A Sad Tuesday

I slouched, staring out the window. Into the city that I always believed held my dreams. I now could only see the garbage, the rats and the smog. New York was supposed to be the city of dreams, but all my hopes seemed dead in front of me. My stomach growled. I muttered aloud, “One more, let’s go to Marten’s Café.” I walked with no hurry. The walk was memorized similarly to the cracks in the sidewalk I stared at and the construction I’d walked under for the past 8 years. I entered and my heart dropped, the one place that felt like home seemed foreign to her now. New faces and a new menu. It was packed, everyone was waiting patiently, but never long. I looked at the new sign above the register. Thinking of what I should get.  

“Next,” a unkept man screamed, “what can I get you?”  

“I’ll have a medium peached iced tea, and a cheese bagel extra cream cheese, please.” 

“Coming right up,”  

He yelled to his co-workers in the back, “Double cheese and peach tea, medium!” He was quick to jump to the next person, in moments a different man with curly, hair pulled back into a low bun yelled my name, “Iris Rose,” holding my tea. 

“Cheese bagel, extra cream cheese and medium peach iced tea. $12.47 is your total.” 

“Alright,” I pulled my wallet out, glad to know I would not have to pay this much for tea and a bagel ever again.  

“Here’s a twenty.” 

“$7.53 is your change have a great day, Iris,” he smiled big. 

“You too,” I squinted at his name tag, “Steven.”  He seemed to ask with his eyes if he would see me again. Unfortunately, he will not. 

 I wandered away. I did not know where to go. I left Marten’s for the last time with a sense of nostalgia and a stinging pain in my chest. I was moving from New York to Seattle. I loved the rain, and I grew up in Seattle, but I did not want to go home. I love my job. I work behind the scenes for productions on Broadway: lighting, building, sound, organizing the cast, and props. It was an easy job to love. I love the friends I have made here. They are all extremely to cool for me. They work in fashion and business. They have their life together and mine is simply falling apart.  

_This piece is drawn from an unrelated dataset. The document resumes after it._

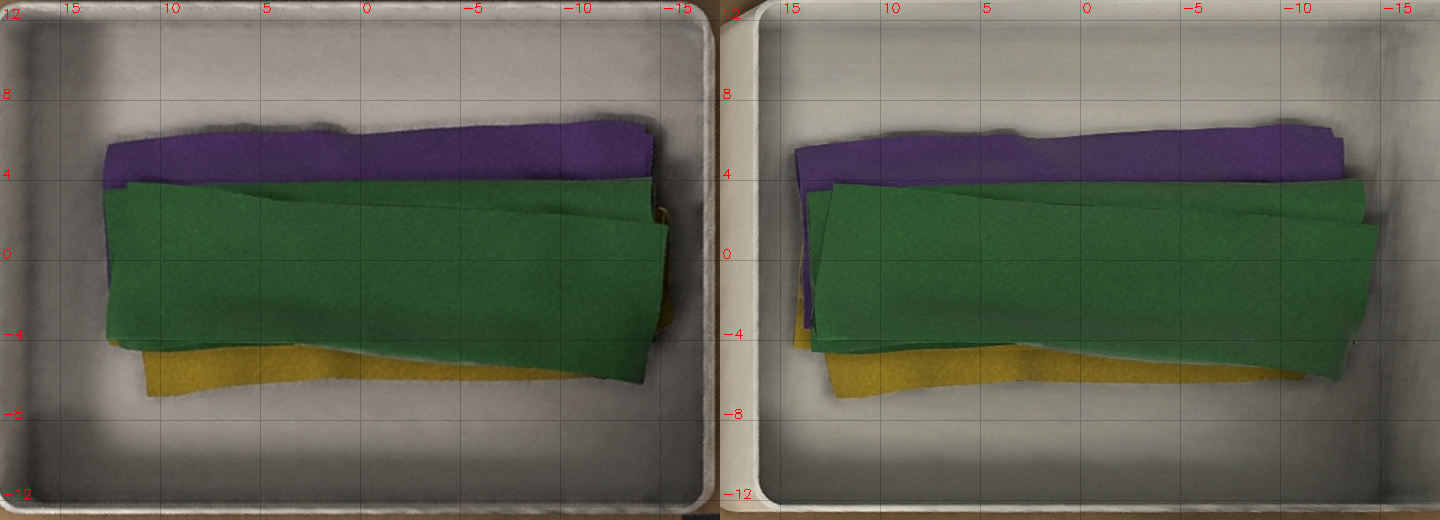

My apartment was all packed. My girlfriend, Serena, was planning to come back with me. I was not going to let her give up her life for me. The distance is going to hurt. I am planning to break up with her tonight. I love her, she is my best friend, but I need time.  

I continue strolling with no thoughts intruding. Still staring at the pavement. My flight is at 4am tomorrow. I am spending the night at the airport. A lot of my furniture is staying here in New York. I’ll be in Seattle for as long as possible. I only knew I was leaving a couple days before. I’ll be living with my parents before I can get my feet on the ground.                                                                                                                                                                               

I seemed to meander far from my apartment. I passed a skatepark I recognized, and the tree line surrounding it. They added rose bushes, the leaves were beginning to fall. I hate autumn. I hate October.  I needed to sit down. I ate my bagel which had become cold, and my tea tasted strange, the ice had melted.  

Birds flirted with the leaves of the trees above me. People stared at me as they walked past. I was crying, not loudly, but I have created a puddle of cement.  

I felt a rush, a gushed of wind, it took my brain with it. Back into the past, each memory painted in the sky. That night I told my mom and dad I was moving to New York. The day I moved in. The night I went out and met Serena. It was painted in technicolor, and I wanted that back. The day I met Teddy and Carly. Every moment felt so far away. I could feel a shift in the air as I stumbled home, New York became something in the past. The good times were over. For the next few years, my eyes were set on Seattle.